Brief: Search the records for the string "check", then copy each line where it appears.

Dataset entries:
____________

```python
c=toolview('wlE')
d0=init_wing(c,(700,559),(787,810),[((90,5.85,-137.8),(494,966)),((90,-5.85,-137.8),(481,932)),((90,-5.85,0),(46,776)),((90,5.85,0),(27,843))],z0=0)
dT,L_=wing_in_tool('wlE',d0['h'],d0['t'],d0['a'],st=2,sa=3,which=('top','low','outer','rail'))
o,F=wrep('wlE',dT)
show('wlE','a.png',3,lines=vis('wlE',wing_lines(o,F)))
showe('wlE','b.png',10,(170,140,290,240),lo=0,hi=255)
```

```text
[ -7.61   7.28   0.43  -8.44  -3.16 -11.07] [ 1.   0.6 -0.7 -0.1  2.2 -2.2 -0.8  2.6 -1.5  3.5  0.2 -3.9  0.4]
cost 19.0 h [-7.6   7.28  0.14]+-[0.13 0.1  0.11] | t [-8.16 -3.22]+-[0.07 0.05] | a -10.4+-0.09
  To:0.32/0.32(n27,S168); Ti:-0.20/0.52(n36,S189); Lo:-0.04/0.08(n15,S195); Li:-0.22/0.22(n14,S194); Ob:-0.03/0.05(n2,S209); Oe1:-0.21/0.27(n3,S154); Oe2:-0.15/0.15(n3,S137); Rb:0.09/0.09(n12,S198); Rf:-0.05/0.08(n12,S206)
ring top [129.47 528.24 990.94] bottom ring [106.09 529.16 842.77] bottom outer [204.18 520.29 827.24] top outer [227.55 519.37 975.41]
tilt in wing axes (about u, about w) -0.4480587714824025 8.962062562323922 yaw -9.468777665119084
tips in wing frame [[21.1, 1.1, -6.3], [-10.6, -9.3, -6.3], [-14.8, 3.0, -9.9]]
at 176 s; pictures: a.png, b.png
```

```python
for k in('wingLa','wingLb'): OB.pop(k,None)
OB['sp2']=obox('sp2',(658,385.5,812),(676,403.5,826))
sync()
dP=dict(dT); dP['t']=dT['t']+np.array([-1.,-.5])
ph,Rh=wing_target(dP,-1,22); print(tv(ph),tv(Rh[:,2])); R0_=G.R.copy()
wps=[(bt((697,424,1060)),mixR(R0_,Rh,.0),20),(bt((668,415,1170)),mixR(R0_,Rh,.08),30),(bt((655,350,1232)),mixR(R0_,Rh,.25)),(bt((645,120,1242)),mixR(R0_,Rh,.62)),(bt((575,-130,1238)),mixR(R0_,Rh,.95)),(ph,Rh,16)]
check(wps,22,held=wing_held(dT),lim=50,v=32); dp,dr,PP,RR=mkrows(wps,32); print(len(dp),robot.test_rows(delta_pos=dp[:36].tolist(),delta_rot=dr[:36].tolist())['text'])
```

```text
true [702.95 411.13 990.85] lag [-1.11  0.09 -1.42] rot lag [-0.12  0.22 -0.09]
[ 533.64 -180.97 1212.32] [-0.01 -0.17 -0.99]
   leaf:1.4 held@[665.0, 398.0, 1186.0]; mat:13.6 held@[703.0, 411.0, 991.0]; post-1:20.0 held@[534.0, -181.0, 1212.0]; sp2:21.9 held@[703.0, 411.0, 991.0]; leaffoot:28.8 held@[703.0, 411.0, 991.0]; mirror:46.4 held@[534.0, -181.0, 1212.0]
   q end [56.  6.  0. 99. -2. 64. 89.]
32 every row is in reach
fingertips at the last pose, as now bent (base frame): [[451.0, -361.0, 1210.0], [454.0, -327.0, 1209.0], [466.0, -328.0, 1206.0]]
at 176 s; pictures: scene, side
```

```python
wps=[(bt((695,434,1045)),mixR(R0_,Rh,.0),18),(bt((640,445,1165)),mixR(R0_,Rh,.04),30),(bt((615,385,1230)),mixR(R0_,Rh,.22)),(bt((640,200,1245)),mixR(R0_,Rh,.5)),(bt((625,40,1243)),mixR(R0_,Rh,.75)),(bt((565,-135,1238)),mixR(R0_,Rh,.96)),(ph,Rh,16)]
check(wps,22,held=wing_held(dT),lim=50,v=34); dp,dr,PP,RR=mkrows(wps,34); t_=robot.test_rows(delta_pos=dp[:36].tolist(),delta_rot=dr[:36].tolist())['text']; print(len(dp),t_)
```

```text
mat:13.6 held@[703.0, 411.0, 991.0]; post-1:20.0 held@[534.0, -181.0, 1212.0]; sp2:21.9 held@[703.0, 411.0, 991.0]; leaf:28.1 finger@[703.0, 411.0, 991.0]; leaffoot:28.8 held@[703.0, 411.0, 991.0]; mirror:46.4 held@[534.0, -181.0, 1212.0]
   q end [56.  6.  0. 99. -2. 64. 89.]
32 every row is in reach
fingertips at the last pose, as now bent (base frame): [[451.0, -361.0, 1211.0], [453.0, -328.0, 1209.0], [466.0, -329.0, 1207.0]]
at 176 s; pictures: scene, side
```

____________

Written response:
check(wps,22,held=wing_held(dT),lim=50,v=32); dp,dr,PP,RR=mkrows(wps,32); print(len(dp),robot.test_rows(delta_pos=dp[:36].tolist(),delta_rot=dr[:36].tolist())['text'])
check(wps,22,held=wing_held(dT),lim=50,v=34); dp,dr,PP,RR=mkrows(wps,34); t_=robot.test_rows(delta_pos=dp[:36].tolist(),delta_rot=dr[:36].tolist())['text']; print(len(dp),t_)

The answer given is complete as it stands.